Maldito sea el día en que nací. No permitas que el día en que mi madre me dio a luz sea bendecido.
15 Vervloekt zij de man, die mijn vader geboodschapt heeft, zeggende: U is een jonge zoon geboren, verblijdende hem grotelijks!
Maldito sea el hombre que trajo noticias a mi padre, diciendo, “Te ha nacido un niño”, lo que le alegró mucho.
16 Ja, dezelve man zij, als de steden, die de HEERE heeft omgekeerd, en het heeft Hem niet berouwd; en hij hore in den morgenstond een geroep, en op den middagtijd een geschrei.
Que ese hombre sea como las ciudades que Yahvé derribó, y no se arrepintió. Que oiga un grito por la mañana, y gritando al mediodía,
17 Dat Hij mij niet gedood heeft van de baarmoeder af! Of mijn moeder mijn graf geweest is, of haar baarmoeder als van een, die eeuwiglijk zwanger is!

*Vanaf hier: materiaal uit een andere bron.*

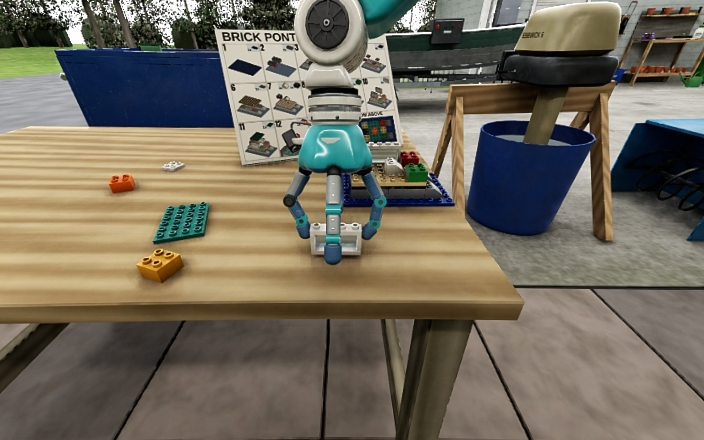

porque no me mató desde el vientre. Así que mi madre habría sido mi tumba, y su vientre siempre grande.
18 Waarom ben ik toch uit de baarmoeder voortgekomen, om moeite en droefenis te zien, en dat mijn dagen in beschaamdheid vergaan?
¿Por qué salí del vientre materno para ver el parto y el dolor? que mis días se consuman en la vergüenza?